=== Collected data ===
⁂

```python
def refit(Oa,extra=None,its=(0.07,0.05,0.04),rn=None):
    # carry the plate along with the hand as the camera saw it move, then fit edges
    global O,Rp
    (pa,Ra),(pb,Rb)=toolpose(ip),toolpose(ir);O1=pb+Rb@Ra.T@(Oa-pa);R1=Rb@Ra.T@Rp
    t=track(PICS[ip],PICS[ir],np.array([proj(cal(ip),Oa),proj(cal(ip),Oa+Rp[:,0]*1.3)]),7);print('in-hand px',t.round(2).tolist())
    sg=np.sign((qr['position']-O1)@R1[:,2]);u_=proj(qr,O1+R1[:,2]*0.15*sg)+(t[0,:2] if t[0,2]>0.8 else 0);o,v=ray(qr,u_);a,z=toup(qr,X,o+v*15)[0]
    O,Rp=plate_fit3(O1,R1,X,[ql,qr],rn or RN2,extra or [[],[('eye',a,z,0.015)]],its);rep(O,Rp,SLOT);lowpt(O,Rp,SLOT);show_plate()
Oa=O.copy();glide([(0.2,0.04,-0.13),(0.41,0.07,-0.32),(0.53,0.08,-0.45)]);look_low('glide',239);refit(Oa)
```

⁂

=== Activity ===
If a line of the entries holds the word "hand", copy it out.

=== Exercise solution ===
    # carry the plate along with the hand as the camera saw it move, then fit edges
    t=track(PICS[ip],PICS[ir],np.array([proj(cal(ip),Oa),proj(cal(ip),Oa+Rp[:,0]*1.3)]),7);print('in-hand px',t.round(2).tolist())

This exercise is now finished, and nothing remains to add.